The bill combines technical device mandates, heavy administrative processes, and income‑based cost allocation without specifying key operational standards. It defines 'certified' devices and 'certified' providers but does not set out in this text who issues certification, what technical performance standards must be met (for example, how the device identifies and limits speeding in mixed urban/highway contexts), or how devices will interact with aftermarket vehicle systems.
That vagueness creates implementation risk: manufacturers and installers need clear certification criteria before they can scale, courts need concrete forms and standard phrasing for orders, and the DMV needs IT changes to record restrictions and manage incoming verification forms and installer alerts.
The fee schedule and income verification regime are operationally precise about documents but ambiguous in the bill text as provided: the statute ties the provider to cover unpaid percentages, requires retroactive credits, and mandates conspicuous disclosures — all reasonable consumer protections — yet it could shift substantial up‑front cash flow and compliance risk to manufacturers and installers, potentially narrowing the pool of willing providers or raising prices.
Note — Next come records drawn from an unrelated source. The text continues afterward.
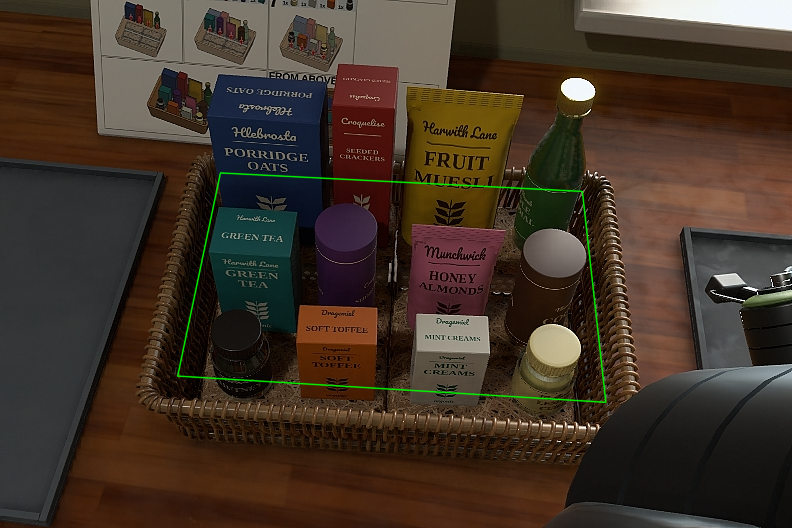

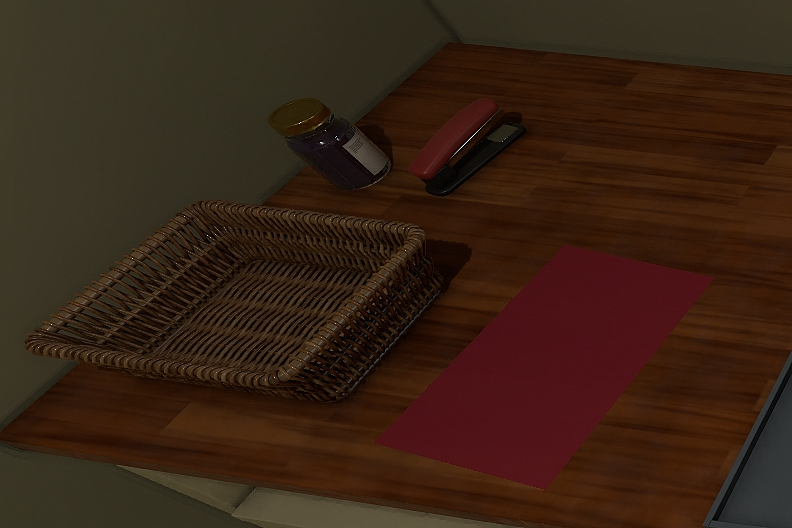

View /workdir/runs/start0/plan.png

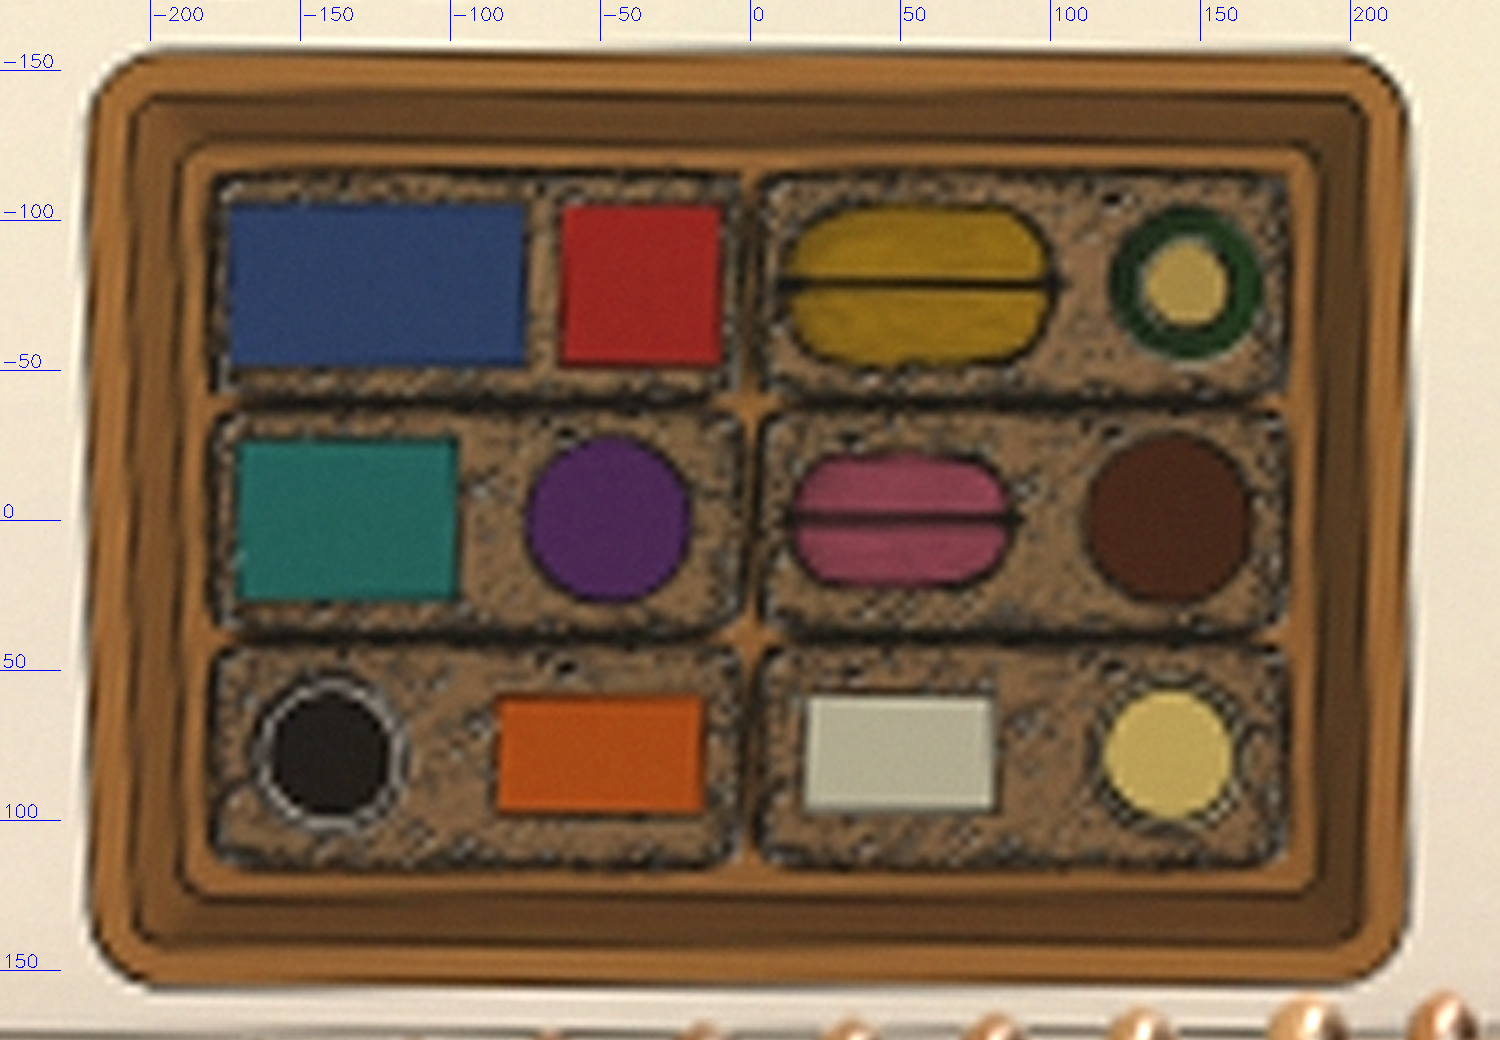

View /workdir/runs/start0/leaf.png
The every‑60‑days service cadence reduces the window for undetected tampering but raises access burdens on low‑income drivers and rural offenders, and it assumes an adequate network of certified installers in the five counties.
Finally, the pilot’s limited geography and hard sunset pose evaluation challenges. Data from five counties with diverse urban/rural mixes can be informative, but small sample sizes, differential enforcement across courts, and the patchwork of device availability may produce noisy results.
The reporting deadlines (data to Transportation Agency by mid‑2030 and assessment by mid‑2031) provide time to measure recidivism but may not capture longer‑term behavioral change or substitution effects (e.g., offenders shifting to unmonitored modes).